Schon einmal eine Partition direkt eingebunden? Das klingt nun vieleicht etwas merkwürdig, der Kernel erkennt ja die Partitionen und udev legt die passenden nodes unter /dev an … aber, was, wenn die Partitionstabelle beschädigt wurde oder man aus versehen mit einer grub-installation diese zerstört hat? Kein Problem. Kennt man das offset der Partition, kann die Festplatte mit einem offset als neues Gerät bereitgestellt werden, was ausreicht, um Dateien noch kopieren zu können. Schreiben sollte man mit dieser Methode nicht.
Beispiel an meiner HDD
fdisk -ul /dev/sda
Platte /dev/sda: 250.0 GByte, 250059350016 Byte
255 Köpfe, 63 Sektoren/Spuren, 30401 Zylinder, zusammen 488397168 Sektoren
Einheiten = Sektoren von 1 × 512 = 512 Bytes
Disk identifier: 0xc606c606
Gerät boot. Anfang Ende Blöcke Id System
/dev/sda1 * 63 146496734 73248336 7 HPFS/NTFS
/dev/sda2 146496735 193374404 23438835 83 Linux
/dev/sda3 193374405 486978344 146801970 b W95 FAT32
/dev/sda4 486978345 488392064 706860 82 Linux Swap / Solaris
Die erste Partition startet bei Sektor 63 und endet bei 146496734. Dabei ist zu beachten, das die Start/Endposition unbedingt in Sektoren, und nicht in Zylindern anzugeben ist. 146496735 Sektoren entsprechen 146496735*512/1024/1024/1024 Gigabyte. losetup benötigt das offset in bytes, so ist zb. 146496735*512=75006328320 für die 2. Partition zu übergeben. Andersherum kann man diese Rechnung auch nutzen, um bei zerstörten Partitionstabellen sich in etwa an den 1. Block heranzutasten. Dabei muss man in diesem Bereich nach einer gültigen Dateisystem-Signatur suchen und den 1. Sektor als offset nutzen. Das geht besonders gut mit einem hexeditor (zb. hexedit). Die größe der Partition in byte umrechnen, die HDD im hexeditor öffnen und nach einer Signatur suchen und per loopback als neues device bereitstellen. OK, zurück zur Aufgabe.
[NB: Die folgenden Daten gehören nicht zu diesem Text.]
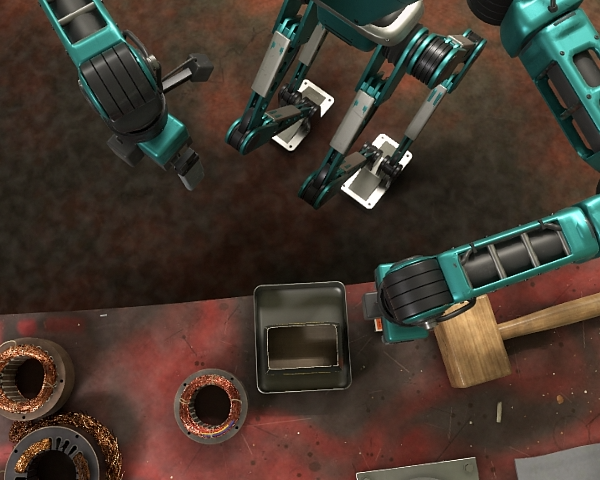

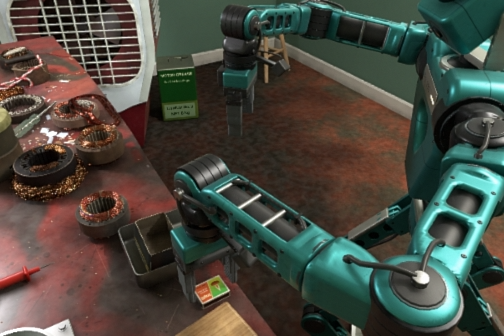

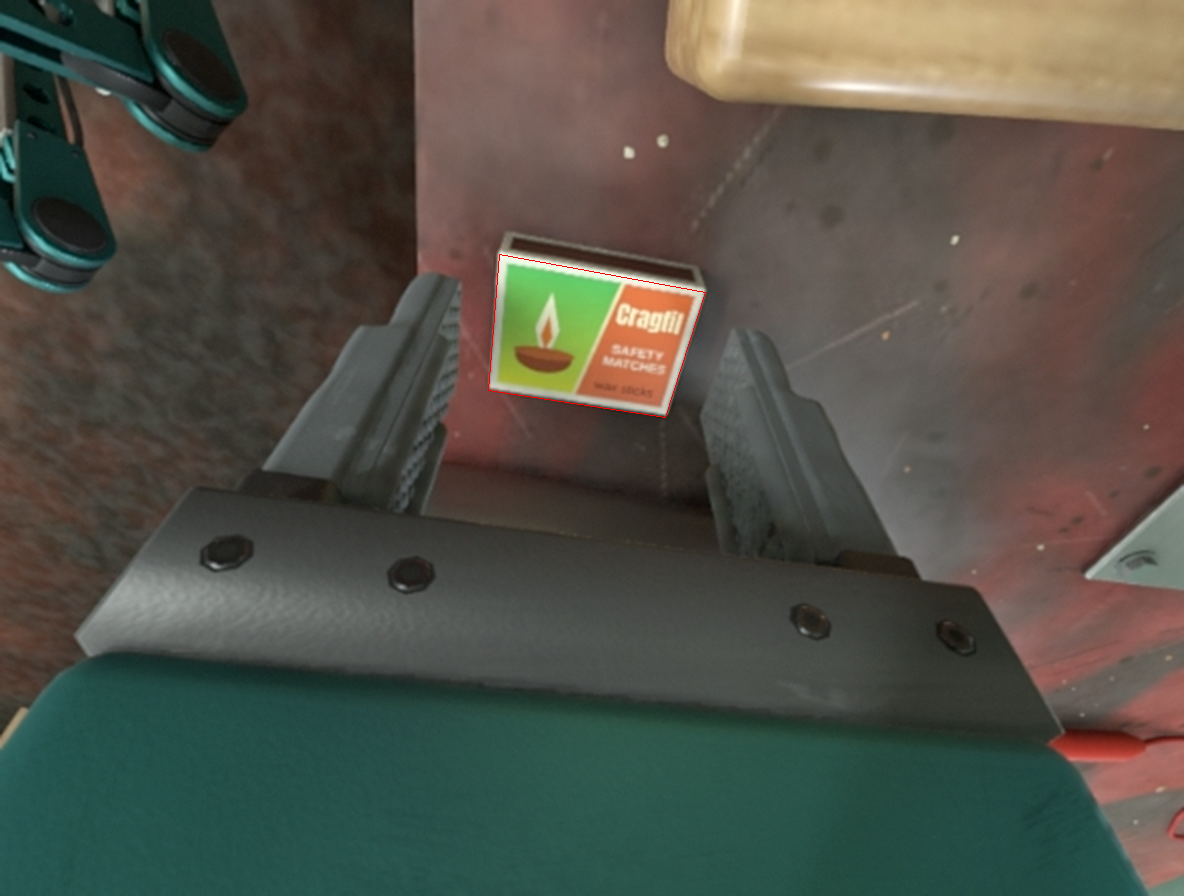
Um meine 1. Partition zu mounten, muss das Offset in byte angegeben werden, bei der diese Physisch auf der HDD startet. Also, 63sektoren a 512 Byte. Also, 63*512 = 32256. Dieses offset übergibt man zusammen mit dem zu verwendendem loop-device und der hdd an losetup. Anschließend kann das Device normal gemountet werden (wenn das offset stimmt und ein Dateisystem-header im loop-device gefunden wird)
~ # losetup -o 32256 /dev/loop4 /dev/sda
~ # losetup -a
/dev/loop/4: [000f]:1108 (/dev/sda) offset=32256
~ # mount /dev/loop4 tmp2
~ # mount
/dev/sda2 on / type ext3 (rw,noatime)
proc on /proc type proc (rw,nosuid,nodev,noexec)
sysfs on /sys type sysfs (rw,nosuid,nodev,noexec)
udev on /dev type tmpfs (rw,nosuid)
devpts on /dev/pts type devpts (rw,nosuid,noexec)
shm on /dev/shm type tmpfs (rw,noexec,nosuid,nodev)
usbfs on /proc/bus/usb type usbfs (rw,noexec,nosuid,devmode=0664,devgid=85)
svcdir on /var/lib/init.d type tmpfs (rw,mode=0755,size=2048k)
none on /sys/fs/fuse/connections type fusectl (rw)
/dev/loop/4 on /root/tmp2 type ntfs (rw)
~ # ls tmp2
AUTOEXEC.BAT ntldr
BOOT.BAK pagefile.sys
bootfont.bin Programme
boot.ini RECYCLER
Dokumente und Einstellungen hiberfil.sys
System Volume Information NTDETECT.COM
IO.SYS Update
MSDOS.SYS WINDOWS
mount | grep -i loop
/dev/loop/4 on /root/tmp2 type ntfs (rw)
df -h | grep -i loop
/dev/loop/4 70G 68G 2,1G 98% /root/tmp2
nagut, wie man sieht lassen sich die Dateisysteme problemlos mounten und lesen. Wurde die Partitionstabelle beschädigt, kann man in einer Region der HDD in der sich das Dateisystem befinden sollte nach der Signatur suchen und anschließend mit offset mounten.